Serplulimab Combined With Chemotherapy for Early-stage HR+/HER2- Breast Cancer
The neoadjuvant treatment options commonly used for HR+/HER2- breast cancer are mainly anthracycline sequential or combined with paclitaxel chemotherapy regimens. Several clinical studies have confirmed that albumin paclitaxel is more effective than solvent-based paclitaxel, and therefore, albumin paclitaxel in combination with epirubicin has also become a commonly used chemotherapy regimen in clinical practice. The aim of this study was to explore the efficacy and safety of the Serplulimab combined with nab-paclitaxel and epirubicin in the neoadjuvant treatment of HR+/HER2- breast cancer
• Patients must meet all of the following criteria to be eligible:
• Age: ≥18 years old.
• Clinical-pathological confirmation:
• cT2-cT4 breast cancer, or cT1c with axillary lymph node metastasis.

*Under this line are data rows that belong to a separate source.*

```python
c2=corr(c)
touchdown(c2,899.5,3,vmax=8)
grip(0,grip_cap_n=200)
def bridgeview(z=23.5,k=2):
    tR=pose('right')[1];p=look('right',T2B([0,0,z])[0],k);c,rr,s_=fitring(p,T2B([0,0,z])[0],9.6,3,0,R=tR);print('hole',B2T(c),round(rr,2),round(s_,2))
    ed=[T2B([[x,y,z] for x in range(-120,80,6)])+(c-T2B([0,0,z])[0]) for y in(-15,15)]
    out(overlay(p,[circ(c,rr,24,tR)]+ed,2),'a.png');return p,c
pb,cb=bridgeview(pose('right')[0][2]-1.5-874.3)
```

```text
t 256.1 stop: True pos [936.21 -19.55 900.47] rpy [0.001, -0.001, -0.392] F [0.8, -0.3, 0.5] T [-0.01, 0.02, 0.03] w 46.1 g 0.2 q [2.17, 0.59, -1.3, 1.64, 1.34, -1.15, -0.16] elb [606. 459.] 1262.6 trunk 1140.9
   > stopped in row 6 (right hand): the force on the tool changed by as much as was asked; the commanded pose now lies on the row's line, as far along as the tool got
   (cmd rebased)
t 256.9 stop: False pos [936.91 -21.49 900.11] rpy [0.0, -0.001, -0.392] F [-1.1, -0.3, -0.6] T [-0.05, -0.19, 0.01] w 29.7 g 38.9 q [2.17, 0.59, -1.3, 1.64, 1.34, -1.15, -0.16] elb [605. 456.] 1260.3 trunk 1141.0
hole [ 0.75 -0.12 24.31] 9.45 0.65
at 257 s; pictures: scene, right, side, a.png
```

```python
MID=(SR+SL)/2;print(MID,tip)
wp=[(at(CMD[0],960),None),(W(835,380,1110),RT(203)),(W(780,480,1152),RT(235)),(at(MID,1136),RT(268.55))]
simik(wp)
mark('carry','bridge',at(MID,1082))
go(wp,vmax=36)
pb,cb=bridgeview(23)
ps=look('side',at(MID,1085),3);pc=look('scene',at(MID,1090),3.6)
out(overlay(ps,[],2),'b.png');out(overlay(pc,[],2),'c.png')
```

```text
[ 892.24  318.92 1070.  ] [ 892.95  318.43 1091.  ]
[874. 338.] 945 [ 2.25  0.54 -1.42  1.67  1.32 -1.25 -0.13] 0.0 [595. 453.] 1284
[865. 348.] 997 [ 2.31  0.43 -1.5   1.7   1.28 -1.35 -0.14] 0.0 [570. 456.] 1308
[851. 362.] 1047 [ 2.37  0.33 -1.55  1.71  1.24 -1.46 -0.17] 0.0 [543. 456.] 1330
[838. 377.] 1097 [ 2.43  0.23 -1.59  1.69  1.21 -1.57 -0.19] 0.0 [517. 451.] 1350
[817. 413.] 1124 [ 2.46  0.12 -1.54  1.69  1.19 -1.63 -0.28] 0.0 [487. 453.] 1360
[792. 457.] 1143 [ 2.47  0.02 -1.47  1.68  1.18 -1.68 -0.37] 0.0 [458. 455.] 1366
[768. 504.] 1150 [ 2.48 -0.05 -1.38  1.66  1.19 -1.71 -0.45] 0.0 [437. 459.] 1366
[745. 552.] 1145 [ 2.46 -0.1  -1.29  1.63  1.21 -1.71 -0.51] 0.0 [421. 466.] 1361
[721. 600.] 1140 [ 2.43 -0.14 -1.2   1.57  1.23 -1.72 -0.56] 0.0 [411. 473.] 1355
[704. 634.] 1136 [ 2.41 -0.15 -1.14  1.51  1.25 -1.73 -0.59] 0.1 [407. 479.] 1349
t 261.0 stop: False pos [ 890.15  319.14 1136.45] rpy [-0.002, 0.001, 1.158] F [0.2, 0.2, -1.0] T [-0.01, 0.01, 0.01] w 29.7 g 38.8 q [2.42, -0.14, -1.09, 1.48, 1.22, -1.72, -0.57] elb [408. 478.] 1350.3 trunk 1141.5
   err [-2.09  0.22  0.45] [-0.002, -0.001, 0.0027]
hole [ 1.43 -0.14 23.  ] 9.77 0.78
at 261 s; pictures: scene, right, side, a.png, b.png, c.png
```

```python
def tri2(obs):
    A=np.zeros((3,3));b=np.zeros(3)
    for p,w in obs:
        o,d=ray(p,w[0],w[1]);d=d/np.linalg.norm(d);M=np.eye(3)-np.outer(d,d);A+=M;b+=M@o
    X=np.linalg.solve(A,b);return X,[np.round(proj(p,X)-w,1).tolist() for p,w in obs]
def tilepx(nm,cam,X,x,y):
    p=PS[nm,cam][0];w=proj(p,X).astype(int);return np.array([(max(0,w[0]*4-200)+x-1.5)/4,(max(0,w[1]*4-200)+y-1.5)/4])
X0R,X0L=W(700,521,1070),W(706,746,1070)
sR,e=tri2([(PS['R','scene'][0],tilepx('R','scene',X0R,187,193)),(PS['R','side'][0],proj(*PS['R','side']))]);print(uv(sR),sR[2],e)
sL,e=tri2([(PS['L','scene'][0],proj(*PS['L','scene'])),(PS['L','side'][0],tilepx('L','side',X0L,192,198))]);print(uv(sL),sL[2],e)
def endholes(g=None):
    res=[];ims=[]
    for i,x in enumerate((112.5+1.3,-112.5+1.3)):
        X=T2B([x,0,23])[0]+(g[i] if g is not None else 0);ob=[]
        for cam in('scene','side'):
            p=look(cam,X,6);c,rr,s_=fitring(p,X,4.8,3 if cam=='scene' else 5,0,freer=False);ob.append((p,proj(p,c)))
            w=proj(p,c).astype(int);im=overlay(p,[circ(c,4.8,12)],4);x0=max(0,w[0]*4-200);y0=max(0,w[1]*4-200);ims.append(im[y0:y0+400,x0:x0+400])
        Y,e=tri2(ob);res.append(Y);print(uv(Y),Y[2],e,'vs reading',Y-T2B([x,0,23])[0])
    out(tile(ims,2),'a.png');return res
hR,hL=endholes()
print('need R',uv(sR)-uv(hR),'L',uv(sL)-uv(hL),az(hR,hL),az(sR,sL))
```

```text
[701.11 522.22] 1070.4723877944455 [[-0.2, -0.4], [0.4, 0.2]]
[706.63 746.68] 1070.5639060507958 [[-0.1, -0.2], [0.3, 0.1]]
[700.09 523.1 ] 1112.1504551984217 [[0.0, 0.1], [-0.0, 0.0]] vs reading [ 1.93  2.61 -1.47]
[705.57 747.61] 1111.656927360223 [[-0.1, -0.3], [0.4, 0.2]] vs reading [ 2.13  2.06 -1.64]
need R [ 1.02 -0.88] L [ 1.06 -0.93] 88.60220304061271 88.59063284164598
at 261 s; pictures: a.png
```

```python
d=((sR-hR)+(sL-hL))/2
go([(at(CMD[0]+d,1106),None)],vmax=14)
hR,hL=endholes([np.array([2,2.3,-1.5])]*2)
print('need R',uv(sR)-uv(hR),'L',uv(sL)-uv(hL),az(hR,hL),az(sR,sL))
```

• Histopathologically confirmed HR+/HER2- invasive breast cancer:
• ER and/or PR positive (IHC nuclear staining ≥1%).
• HER2-negative (IHC 0 or 1+ without FISH testing, or IHC 2+ with FISH-negative amplification).
• Ki67 ≥20%.
• Clinically measurable lesions:
• Measurable lesions confirmed by ultrasound, mammography, or MRI (optional) within 1 month prior to randomization.
• Adequate organ and bone marrow function (within 1 month prior to chemotherapy):
• Absolute neutrophil count (ANC) ≥2.0 × 10\^9/L.
• Hemoglobin ≥90 g/L.
• Platelet count ≥100 × 10\^9/L.
• Total bilirubin \<1.5 × ULN (upper limit of normal).
• Creatinine \<1.5 × ULN.
• AST/ALT \<1.5 × ULN.
• Cardiac function: Left ventricular ejection fraction (LVEF) ≥55% by echocardiography.
• Reproductive status: Women of childbearing potential must have a negative serum pregnancy test within 14 days prior to randomization.
• ECOG performance status: ≤1.
• Informed consent: Signed written informed consent.